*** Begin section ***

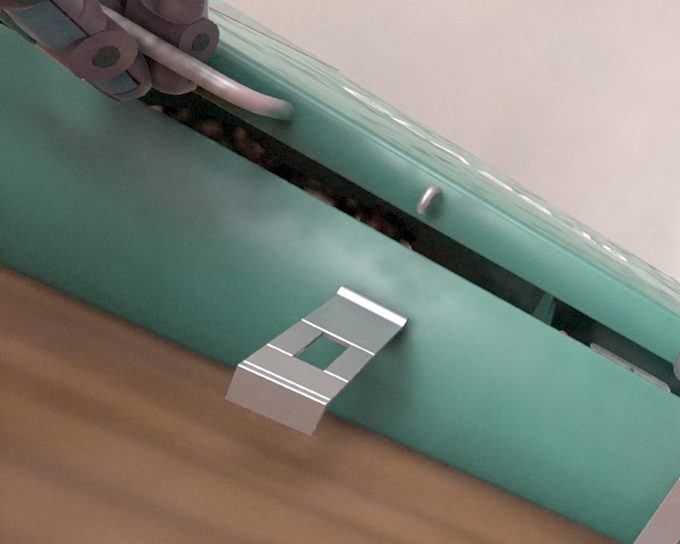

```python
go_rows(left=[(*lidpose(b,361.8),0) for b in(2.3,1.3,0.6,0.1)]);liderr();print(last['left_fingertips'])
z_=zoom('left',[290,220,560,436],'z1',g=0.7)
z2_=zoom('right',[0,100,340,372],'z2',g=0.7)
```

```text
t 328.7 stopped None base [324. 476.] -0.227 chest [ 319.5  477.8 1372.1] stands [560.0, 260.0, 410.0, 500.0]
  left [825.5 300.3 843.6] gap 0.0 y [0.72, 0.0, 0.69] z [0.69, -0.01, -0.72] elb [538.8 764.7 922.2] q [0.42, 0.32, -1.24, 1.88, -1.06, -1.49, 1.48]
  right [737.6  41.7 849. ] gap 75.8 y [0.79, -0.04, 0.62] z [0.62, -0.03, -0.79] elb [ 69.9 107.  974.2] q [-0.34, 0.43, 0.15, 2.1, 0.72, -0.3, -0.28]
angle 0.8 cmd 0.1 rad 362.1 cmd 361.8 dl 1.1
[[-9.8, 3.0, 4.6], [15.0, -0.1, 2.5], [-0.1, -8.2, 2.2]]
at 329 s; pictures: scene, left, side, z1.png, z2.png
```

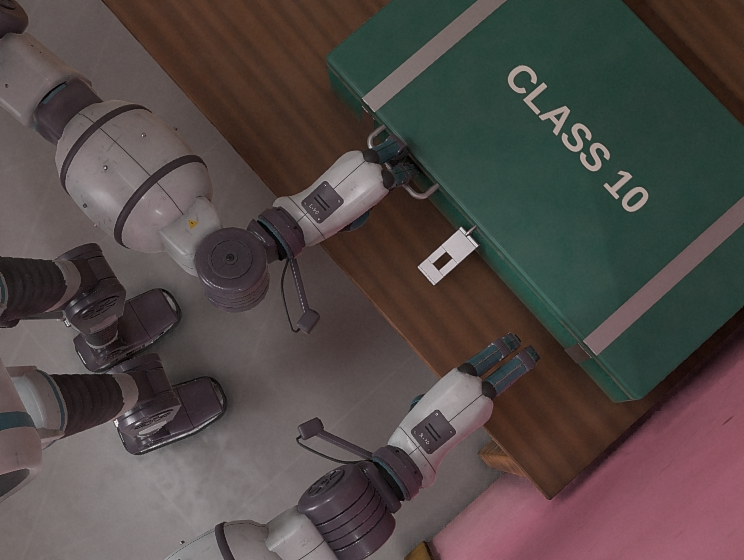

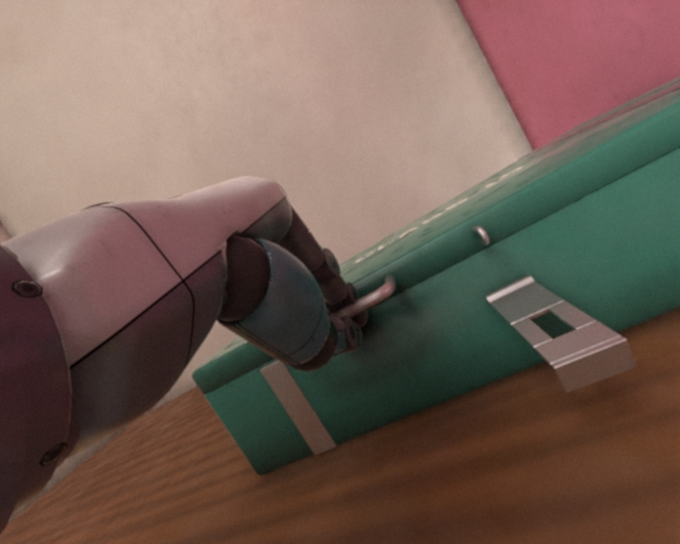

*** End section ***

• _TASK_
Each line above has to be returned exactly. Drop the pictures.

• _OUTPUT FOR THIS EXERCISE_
```python
go_rows(left=[(*lidpose(b,361.8),0) for b in(2.3,1.3,0.6,0.1)]);liderr();print(last['left_fingertips'])
z_=zoom('left',[290,220,560,436],'z1',g=0.7)
z2_=zoom('right',[0,100,340,372],'z2',g=0.7)
```

```text
t 328.7 stopped None base [324. 476.] -0.227 chest [ 319.5  477.8 1372.1] stands [560.0, 260.0, 410.0, 500.0]
  left [825.5 300.3 843.6] gap 0.0 y [0.72, 0.0, 0.69] z [0.69, -0.01, -0.72] elb [538.8 764.7 922.2] q [0.42, 0.32, -1.24, 1.88, -1.06, -1.49, 1.48]
  right [737.6  41.7 849. ] gap 75.8 y [0.79, -0.04, 0.62] z [0.62, -0.03, -0.79] elb [ 69.9 107.  974.2] q [-0.34, 0.43, 0.15, 2.1, 0.72, -0.3, -0.28]
angle 0.8 cmd 0.1 rad 362.1 cmd 361.8 dl 1.1
[[-9.8, 3.0, 4.6], [15.0, -0.1, 2.5], [-0.1, -8.2, 2.2]]
at 329 s; pictures: scene, left, side, z1.png, z2.png
```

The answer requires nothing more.